Chan mencatat bahwa virus yang sangat menular seperti Omicron dapat menyebabkan penyakit dan kematian yang lebih parah hanya dengan menyebar lebih cepat, meskipun infeksi paru-paru yang terkait tampaknya tidak separah itu.

Meluas dan Tetap Berbahaya

Inggris sudah mulai melihat peningkatan tajam dalam rawat inap karena virus corona. Kekhawatiran jahat lainnya adalah Long COVID, ketika gejalanya bertahan lama setelah virusnya sembuh. Dengan begitu banyak orang yang terinfeksi Omicron, kemungkinan besar kita akan melihat lebih banyak orang yang terkena dampak Long COVID.

"Sebagai seorang dokter, saya khawatir implikasi dari penyakit yang lebih ringan dapat menidurkan orang ke dalam rasa aman yang salah, mungkin membuat mereka cenderung tidak memakai masker, menjaga jarak atau lebih buruk lagi, mengambil vaksin. Kami menjadi agak mati rasa dengan jumlah kematian akibat COVID-19. Lebih ringan atau tidak, Omicron tetap menjadi ancaman global yang serius," ujar pakar, dr. Amir Khan.

Dua Dosis Booster

Ilustrasi Vaksin Covid-19

Photo :
  • VIVA/M Ali Wafa

Jelas bahwa dosis booster vaksin COVID-19 setelah dosis awal Anda menawarkan perlindungan yang baik terhadap penyakit serius dari varian Omicron.
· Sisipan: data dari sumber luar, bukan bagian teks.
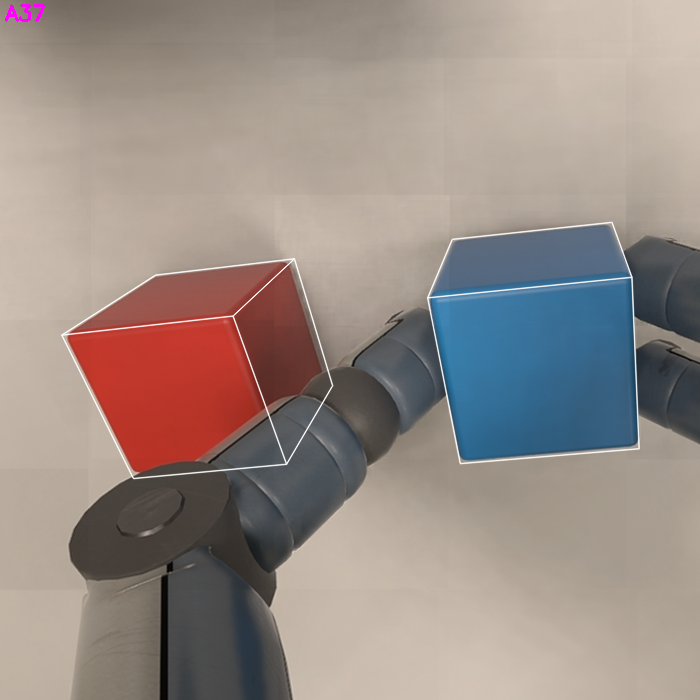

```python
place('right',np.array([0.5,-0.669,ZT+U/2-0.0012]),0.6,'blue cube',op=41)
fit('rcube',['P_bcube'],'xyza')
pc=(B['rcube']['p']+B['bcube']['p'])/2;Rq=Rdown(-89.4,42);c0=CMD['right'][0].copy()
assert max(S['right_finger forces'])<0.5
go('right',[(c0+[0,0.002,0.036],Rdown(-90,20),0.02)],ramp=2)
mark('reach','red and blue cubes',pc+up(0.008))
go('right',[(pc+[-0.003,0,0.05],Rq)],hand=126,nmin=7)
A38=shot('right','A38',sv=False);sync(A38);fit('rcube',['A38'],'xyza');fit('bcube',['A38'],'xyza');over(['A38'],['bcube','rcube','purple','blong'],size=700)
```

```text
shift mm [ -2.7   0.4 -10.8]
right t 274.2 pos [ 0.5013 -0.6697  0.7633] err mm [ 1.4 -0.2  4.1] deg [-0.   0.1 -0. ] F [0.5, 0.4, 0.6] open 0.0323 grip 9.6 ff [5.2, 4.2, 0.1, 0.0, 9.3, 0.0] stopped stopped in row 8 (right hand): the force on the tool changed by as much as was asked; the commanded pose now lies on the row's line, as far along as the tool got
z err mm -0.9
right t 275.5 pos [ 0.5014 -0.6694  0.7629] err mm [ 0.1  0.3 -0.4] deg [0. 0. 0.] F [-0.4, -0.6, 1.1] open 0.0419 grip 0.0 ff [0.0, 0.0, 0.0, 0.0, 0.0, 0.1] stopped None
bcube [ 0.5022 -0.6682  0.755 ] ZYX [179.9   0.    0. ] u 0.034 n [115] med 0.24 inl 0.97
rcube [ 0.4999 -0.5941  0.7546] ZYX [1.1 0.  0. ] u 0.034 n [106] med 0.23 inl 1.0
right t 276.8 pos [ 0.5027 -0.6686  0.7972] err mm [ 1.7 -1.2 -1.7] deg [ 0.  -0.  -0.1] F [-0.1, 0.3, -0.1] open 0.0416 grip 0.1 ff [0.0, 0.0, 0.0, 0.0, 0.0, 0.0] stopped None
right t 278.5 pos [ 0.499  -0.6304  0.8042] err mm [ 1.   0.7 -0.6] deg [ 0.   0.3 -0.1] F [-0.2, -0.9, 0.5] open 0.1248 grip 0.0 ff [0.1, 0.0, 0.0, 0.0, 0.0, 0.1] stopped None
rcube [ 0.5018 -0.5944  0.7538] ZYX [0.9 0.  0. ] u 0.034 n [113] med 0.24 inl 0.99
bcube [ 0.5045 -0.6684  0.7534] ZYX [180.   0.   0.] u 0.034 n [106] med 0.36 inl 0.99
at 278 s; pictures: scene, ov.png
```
Sebelum Omicron, satu dosis booster vaksin dianggap cukup untuk saat ini untuk menjaga perlindungan pada tingkat yang wajar. 
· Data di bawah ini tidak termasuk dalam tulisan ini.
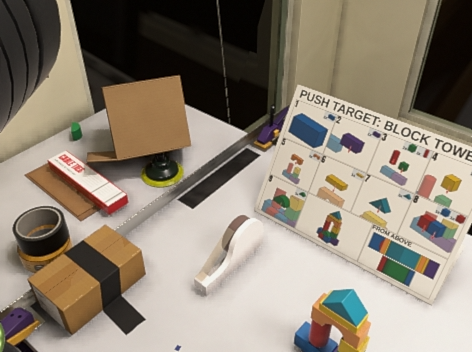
Vaksin memicu berbagai bagian sistem kekebalan tubuh, menetralkan antibodi yang membunuh virus pada saat kedatangan dan menghentikannya menginfeksi sel dan sangat mengurangi risiko penularan virus. Mereka juga memicu sel memori B dan T yang lebih tahan lama yang menawarkan perlindungan jangka panjang dengan membunuh sel apa pun yang mungkin terinfeksi oleh virus dan mencegah penyakit serius tetapi belum tentu penularan selanjutnya.

Tapi sekarang, dengan Omicron, penularan virus adalah masalah utama dengan sejumlah besar orang yang terinfeksi dan tidak hanya sakit tetapi juga mengambil cuti kerja. Ini berarti para ahli lebih fokus pada antibodi penetralisir itu, yang sangat penting dalam mengurangi penyebaran virus dalam upaya mengendalikan jumlah orang yang terinfeksi. Namun, sebuah penelitian baru dari Inggris menunjukkan bahwa tingkat antibodi ini mungkin mulai turun 10 minggu setelah booster.
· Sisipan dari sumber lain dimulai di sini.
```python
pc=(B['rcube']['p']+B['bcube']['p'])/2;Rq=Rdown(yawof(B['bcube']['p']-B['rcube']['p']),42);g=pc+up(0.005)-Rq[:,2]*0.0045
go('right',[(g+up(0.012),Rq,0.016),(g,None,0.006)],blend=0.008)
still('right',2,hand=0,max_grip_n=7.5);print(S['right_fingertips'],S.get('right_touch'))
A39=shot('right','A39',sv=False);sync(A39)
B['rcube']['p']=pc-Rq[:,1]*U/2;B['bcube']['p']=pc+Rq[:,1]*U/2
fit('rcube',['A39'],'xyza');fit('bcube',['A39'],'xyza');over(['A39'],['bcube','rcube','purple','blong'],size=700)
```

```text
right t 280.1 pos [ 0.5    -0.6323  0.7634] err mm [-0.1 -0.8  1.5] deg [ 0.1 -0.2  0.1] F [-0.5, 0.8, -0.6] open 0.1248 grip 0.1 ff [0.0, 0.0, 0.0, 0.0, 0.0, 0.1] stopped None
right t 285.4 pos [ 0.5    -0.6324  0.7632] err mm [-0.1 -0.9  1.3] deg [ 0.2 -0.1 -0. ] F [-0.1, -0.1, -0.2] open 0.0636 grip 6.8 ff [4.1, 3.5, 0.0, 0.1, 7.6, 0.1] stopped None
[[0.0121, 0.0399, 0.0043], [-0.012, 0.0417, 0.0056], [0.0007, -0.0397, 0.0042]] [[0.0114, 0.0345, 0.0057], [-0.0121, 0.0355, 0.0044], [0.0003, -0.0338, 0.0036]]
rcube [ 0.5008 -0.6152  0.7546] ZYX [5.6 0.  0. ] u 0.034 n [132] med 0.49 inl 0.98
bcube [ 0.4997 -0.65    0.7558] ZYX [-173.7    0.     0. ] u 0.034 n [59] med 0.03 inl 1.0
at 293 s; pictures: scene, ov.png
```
Analisis oleh Badan Keamanan Kesehatan Inggris menemukan bahwa kemampuan dosis booster untuk melindungi terhadap Omicron sudah mulai berkurang pada beberapa orang yang meminumnya lebih dari 10 minggu sebelumnya. Pada tahap ini, efektivitasnya dalam mencegah penyakit simtomatik turun 15 hingga 25 persen. Di sisi lain, sel-sel memori cenderung bertahan lebih lama, dan terus menawarkan perlindungan terhadap penyakit serius tetapi masih belum diketahui berapa lama dan seberapa efektif kemungkinannya.